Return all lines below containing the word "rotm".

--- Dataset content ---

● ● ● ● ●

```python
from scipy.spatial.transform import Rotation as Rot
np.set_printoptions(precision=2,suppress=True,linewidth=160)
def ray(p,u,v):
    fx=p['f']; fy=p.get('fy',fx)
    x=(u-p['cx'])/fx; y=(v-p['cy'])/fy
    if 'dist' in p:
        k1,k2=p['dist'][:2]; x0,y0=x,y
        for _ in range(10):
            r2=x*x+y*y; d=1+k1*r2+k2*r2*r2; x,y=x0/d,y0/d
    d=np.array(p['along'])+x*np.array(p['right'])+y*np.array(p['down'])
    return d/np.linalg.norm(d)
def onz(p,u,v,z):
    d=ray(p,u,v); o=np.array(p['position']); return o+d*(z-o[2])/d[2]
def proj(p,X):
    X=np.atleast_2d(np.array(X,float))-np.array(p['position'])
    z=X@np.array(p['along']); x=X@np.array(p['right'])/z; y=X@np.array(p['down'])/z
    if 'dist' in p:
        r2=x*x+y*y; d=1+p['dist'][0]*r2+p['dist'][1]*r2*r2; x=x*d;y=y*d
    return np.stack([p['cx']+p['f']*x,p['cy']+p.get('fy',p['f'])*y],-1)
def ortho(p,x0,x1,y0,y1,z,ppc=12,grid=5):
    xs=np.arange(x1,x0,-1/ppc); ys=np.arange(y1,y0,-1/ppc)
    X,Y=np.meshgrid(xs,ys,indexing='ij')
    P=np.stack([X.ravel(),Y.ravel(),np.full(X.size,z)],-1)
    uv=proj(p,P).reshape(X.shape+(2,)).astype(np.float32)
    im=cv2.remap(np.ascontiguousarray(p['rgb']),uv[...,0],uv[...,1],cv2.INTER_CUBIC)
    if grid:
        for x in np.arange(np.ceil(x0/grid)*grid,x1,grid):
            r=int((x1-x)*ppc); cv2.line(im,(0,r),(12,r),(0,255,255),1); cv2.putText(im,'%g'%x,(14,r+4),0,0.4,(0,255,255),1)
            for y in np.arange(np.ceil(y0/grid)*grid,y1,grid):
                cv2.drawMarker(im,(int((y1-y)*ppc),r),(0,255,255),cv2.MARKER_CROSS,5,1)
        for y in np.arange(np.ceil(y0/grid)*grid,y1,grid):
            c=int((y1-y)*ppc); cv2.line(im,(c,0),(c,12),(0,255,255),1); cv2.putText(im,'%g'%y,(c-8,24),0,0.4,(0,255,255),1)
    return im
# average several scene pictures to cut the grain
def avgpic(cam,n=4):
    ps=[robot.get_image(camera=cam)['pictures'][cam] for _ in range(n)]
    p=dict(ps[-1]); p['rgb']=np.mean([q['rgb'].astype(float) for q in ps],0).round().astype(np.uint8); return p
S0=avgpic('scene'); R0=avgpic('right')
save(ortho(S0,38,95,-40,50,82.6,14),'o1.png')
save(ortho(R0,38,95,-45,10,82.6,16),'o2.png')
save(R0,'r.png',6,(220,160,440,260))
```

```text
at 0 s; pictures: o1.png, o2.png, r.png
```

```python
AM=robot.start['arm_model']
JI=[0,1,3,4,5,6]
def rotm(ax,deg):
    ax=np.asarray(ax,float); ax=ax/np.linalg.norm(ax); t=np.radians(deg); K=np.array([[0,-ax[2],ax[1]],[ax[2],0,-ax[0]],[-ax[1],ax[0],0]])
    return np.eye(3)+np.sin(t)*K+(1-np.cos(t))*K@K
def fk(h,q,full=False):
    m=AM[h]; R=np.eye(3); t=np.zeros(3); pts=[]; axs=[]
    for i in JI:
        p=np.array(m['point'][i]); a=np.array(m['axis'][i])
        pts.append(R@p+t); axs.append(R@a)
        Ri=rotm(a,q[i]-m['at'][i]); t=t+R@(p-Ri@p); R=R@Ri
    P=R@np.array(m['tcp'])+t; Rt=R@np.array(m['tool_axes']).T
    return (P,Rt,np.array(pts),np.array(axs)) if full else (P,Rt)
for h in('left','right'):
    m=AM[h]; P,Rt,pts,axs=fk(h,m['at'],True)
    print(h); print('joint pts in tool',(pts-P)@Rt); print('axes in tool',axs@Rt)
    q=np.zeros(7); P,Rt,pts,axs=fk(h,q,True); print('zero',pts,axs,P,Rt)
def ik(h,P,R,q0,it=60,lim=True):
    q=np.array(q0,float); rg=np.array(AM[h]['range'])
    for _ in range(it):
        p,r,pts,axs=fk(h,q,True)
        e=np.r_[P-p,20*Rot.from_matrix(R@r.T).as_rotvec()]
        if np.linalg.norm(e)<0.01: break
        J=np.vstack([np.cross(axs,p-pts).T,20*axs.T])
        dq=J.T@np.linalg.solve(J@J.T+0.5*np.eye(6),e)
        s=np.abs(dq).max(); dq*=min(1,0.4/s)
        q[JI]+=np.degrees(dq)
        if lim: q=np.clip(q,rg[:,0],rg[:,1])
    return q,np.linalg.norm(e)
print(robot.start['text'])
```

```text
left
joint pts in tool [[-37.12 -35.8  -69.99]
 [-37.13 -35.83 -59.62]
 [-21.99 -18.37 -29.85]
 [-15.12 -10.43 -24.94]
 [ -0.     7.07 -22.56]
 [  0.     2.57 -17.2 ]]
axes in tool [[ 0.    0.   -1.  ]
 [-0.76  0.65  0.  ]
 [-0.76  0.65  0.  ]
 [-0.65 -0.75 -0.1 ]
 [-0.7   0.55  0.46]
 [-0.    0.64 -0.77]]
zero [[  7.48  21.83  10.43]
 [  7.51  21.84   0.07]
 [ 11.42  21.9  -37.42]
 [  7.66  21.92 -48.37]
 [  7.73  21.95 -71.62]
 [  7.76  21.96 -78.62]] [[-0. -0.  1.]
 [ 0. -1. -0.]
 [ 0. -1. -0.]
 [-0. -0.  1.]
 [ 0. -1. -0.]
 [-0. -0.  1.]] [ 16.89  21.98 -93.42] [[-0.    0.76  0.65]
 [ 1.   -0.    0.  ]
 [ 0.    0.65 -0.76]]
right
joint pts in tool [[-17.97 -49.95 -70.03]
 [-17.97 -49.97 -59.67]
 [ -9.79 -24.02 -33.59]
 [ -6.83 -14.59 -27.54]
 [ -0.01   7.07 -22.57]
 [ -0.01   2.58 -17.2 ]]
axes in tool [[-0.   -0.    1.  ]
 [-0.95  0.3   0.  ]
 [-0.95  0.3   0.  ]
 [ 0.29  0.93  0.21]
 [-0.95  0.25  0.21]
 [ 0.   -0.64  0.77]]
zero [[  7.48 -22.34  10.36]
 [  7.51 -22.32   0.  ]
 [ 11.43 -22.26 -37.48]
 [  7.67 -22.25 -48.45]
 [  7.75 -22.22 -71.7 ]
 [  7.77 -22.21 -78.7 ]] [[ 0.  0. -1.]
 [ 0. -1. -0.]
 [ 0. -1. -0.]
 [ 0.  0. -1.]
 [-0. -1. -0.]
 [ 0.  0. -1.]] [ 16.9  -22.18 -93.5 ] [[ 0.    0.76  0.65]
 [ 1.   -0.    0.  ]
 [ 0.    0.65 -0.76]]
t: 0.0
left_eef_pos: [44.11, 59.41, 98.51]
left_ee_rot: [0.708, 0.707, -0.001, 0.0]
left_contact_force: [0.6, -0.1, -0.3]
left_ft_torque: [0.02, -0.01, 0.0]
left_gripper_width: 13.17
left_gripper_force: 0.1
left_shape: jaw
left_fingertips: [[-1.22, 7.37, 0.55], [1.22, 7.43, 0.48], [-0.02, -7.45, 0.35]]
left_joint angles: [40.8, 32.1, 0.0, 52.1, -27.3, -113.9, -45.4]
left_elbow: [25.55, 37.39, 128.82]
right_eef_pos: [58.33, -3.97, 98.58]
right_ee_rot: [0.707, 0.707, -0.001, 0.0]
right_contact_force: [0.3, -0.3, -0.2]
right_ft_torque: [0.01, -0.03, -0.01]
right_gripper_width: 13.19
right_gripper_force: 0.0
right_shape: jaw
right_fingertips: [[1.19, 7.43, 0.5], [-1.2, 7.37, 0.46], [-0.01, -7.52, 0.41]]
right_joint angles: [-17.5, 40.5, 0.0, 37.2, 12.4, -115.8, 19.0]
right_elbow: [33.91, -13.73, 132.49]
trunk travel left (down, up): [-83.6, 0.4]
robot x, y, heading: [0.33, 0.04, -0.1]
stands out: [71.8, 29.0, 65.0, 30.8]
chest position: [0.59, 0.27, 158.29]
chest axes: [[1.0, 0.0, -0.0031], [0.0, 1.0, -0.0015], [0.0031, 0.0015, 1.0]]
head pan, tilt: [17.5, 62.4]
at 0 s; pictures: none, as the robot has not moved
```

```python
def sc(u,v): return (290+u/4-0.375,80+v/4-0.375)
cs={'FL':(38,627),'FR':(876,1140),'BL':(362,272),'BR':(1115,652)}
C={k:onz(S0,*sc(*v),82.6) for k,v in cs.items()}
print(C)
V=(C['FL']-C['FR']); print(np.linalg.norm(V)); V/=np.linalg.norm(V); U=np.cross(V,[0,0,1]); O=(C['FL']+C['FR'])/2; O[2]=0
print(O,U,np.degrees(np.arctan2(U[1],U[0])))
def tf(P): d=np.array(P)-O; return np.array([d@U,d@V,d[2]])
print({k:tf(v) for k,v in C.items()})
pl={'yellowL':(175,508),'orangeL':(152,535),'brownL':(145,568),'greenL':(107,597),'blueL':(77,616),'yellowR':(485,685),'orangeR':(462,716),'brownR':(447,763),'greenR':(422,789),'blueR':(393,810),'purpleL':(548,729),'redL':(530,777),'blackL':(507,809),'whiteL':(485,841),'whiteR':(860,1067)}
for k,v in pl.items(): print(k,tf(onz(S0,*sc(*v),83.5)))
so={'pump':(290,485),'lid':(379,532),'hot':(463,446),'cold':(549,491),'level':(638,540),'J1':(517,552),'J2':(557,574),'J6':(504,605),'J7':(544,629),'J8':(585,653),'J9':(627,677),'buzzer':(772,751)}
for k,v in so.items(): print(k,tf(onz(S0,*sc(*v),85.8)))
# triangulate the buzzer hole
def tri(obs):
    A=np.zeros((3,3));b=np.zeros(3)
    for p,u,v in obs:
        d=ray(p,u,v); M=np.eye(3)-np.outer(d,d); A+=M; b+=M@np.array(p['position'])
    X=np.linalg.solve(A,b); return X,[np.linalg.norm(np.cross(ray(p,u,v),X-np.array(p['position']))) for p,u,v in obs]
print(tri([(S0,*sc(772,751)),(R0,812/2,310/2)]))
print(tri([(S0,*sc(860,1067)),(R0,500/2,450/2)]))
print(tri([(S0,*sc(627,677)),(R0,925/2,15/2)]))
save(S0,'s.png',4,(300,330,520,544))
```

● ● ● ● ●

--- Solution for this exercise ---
def rotm(ax,deg):
        Ri=rotm(a,q[i]-m['at'][i]); t=t+R@(p-Ri@p); R=R@Ri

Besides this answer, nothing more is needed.